Kräfte einteilen, zeiteffizient sein, das kennt Robert Mennen nicht nur aus dem Sport, sondern auch durch sein Studium an der FernUniversität in Hagen. Nach einem BWL-Präsenzstudium an der RWTH Aachen schrieb er sich für den Masterstudiengang Wirtschaftswissenschaft an der FernUniversität ein – parallel zu seiner Profi-Karriere. „Ich habe in meinem Präsenzstudium gemerkt, wie schwierig beides zu vereinbaren ist, Profisport und Studium. Für sportliche Höchstleistungen ist ein Präsenzstudium einfach nicht der optimale Weg.“ Diese Erfahrung machte Mennen während seiner Zeit als Präsenzstudent.

Für den Master suchte Mennen einen effizienteren Weg – das hieß für den Profisportler: „einen flexibleren Weg“. Der führt ihn an die FernUniversität.

Hand und Fuß

„Ich wollte unbedingt noch einen Master-Abschluss machen. Damit ich mir ein zweites Standbein aufbauen kann, wenn es mit der Profikarriere mal vorbei sein sollte“, erklärt Mennen. Denn: „Erfolg ist nicht planbar.“ Das wisse er nicht zuletzt von Kolleginnen und Kollegen, die aufgrund von Verletzungen aus dem Profibereich ausschieden.

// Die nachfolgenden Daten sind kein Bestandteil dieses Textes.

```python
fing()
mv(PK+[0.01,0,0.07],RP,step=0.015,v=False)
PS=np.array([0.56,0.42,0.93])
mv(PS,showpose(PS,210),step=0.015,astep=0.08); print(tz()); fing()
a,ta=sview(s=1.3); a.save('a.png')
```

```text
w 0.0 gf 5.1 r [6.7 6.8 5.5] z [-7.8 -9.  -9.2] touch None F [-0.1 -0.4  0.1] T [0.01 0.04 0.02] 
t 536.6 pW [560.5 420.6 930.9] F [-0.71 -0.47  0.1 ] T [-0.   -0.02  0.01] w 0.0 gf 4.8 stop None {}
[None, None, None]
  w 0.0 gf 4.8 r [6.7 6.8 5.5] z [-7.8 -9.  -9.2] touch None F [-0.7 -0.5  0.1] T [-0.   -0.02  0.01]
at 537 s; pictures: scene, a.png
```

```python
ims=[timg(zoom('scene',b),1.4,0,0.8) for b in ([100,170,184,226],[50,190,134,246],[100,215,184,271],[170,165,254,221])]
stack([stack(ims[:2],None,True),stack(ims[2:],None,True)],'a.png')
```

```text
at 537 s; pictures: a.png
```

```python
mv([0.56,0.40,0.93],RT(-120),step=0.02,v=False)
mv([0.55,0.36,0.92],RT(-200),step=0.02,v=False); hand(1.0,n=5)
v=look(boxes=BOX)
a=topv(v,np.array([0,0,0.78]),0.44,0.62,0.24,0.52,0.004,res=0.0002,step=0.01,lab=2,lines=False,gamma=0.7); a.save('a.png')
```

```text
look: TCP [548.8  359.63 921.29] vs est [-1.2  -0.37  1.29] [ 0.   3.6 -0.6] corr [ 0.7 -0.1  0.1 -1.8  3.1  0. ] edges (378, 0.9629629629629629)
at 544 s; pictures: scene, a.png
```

Da sich Robert Mennen nach seinem Bachelor auf den Sport konzentrieren wollte, blieb nur ein Fernstudium. Dafür informierte er sich – im Internet, in Broschüren und Flyern. Die FernUniversität war seine erste Wahl: „Das Studienangebot und das Fernstudiensystem haben mich überzeugt“, sagt Mennen. Außerdem sollte das Fernstudium „Hand und Fuß“ haben. „Die FernUniversität hat ein gutes Image und ist als staatliche Hochschule seriös“, erklärt Mennen seine Wahl.

Gut aufbereitete Studienbriefe

„Nachdem die ersten Studienbriefe da waren, habe ich mich förmlich in das Fernstudium hineingestürzt“, erinnert sich der Mountainbiker. Die Vor- und Nachmittage waren für das Training reserviert, abends wälzte er Studienbriefe und Bücher – Disziplin und Effizienz. „Trotzdem war es ist schon eine Herausforderung, motiviert zu bleiben“, erinnert sich Robert Mennen. Doch die gut aufbereiteten Studienbriefe erleichterten ihm den Zugang zum Lernstoff – und verkürzten die Lernzeit. Ein wenig Hilfe hatte er auch: „Meine Eltern haben mich super unterstützt und mir viele Alltagspflichten abgenommen, zum Glück“, sagt Mennen und lacht. „Das hat vieles einfacher gemacht, aber ich glaube, sie waren auch ziemlich froh, dass ich mir einen zweiten Berufsweg aufbaue.“ Erfolg ist eben nicht planbar, und ein Plan B sinnvoll.

Mit Master ins Marketing

Der zweite Berufsweg werde inzwischen immer präsenter. Den Master-Abschluss hat Mennen inzwischen auch in der Tasche: „Ich werde dieses Jahr auf jeden Fall noch im Profibereich bleiben, vielleicht auch noch nächstes Jahr.“ Über Alternativen denke er bereits nach: „Vielleicht mache ich einen Job im Marketing, der auch etwas mit Radsport zu tun hat“, überlegt Robert Mennen.

Das würde passen, schließlich hat er seine Abschlussarbeit über Online-Marketing geschrieben. In dem Bereich könnte er sich einarbeiten, effizient und in kurzer Zeit. Das hat er gelernt, nicht nur beim Sport, sondern auch im Fernstudium.